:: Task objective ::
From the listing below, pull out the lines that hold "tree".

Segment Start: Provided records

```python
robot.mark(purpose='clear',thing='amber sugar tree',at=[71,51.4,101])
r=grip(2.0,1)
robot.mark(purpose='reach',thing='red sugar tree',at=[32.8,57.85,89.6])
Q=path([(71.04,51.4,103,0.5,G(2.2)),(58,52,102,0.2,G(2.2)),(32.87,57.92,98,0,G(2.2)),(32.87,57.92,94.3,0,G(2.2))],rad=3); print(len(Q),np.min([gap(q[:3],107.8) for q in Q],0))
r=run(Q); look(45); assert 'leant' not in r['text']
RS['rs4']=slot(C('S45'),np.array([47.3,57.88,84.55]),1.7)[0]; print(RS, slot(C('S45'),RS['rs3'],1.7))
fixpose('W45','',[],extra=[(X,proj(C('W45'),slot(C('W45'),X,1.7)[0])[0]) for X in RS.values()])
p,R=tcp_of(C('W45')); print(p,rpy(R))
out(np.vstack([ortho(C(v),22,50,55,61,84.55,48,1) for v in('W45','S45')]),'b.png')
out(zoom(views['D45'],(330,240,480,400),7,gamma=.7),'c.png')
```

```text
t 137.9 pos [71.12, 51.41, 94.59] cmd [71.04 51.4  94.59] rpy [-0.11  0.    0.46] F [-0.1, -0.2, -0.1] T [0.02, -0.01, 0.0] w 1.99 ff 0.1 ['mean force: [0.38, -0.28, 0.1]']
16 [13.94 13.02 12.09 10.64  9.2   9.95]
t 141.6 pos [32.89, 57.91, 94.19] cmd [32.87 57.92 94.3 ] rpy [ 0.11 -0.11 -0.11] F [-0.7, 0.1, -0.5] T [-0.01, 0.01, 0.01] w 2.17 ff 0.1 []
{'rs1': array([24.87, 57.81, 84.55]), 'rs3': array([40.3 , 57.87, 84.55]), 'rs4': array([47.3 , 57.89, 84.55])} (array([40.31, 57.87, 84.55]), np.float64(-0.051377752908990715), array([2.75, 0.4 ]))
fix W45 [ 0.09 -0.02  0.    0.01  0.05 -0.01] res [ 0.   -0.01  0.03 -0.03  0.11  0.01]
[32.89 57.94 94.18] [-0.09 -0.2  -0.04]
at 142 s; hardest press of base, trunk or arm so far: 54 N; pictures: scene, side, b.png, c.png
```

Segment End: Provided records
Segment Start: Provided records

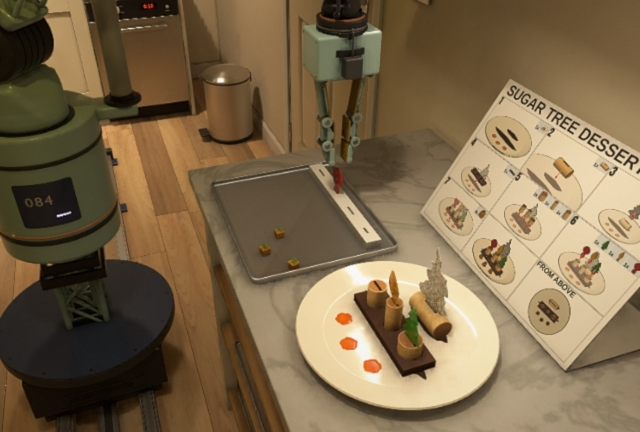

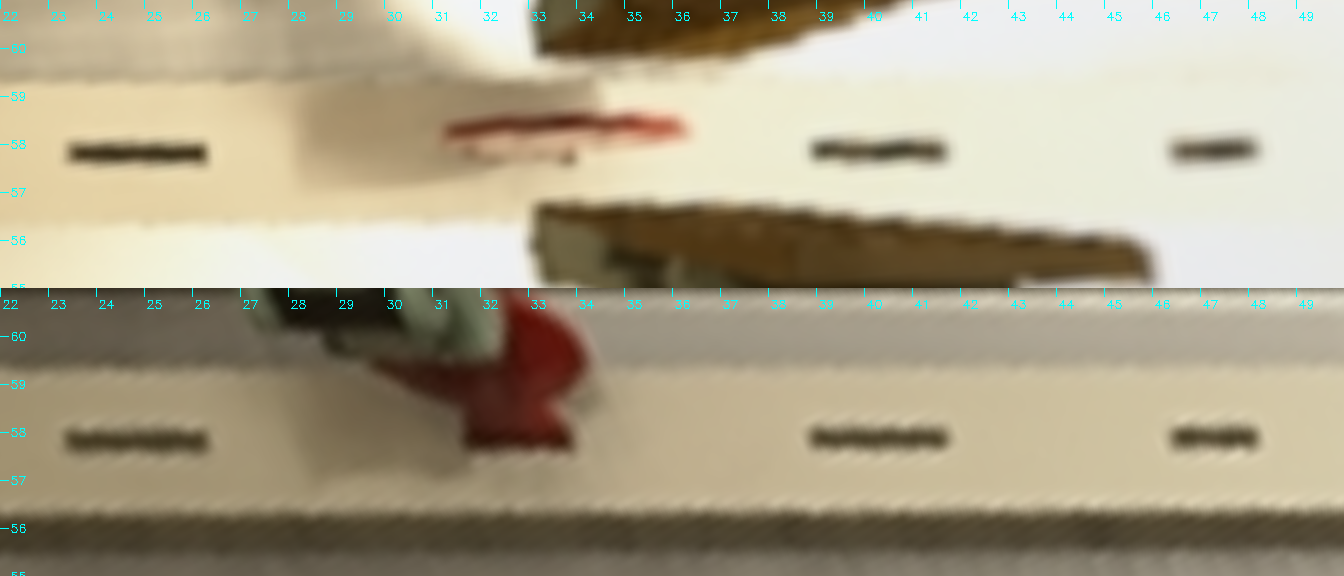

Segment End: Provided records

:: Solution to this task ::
robot.mark(purpose='clear',thing='amber sugar tree',at=[71,51.4,101])
robot.mark(purpose='reach',thing='red sugar tree',at=[32.8,57.85,89.6])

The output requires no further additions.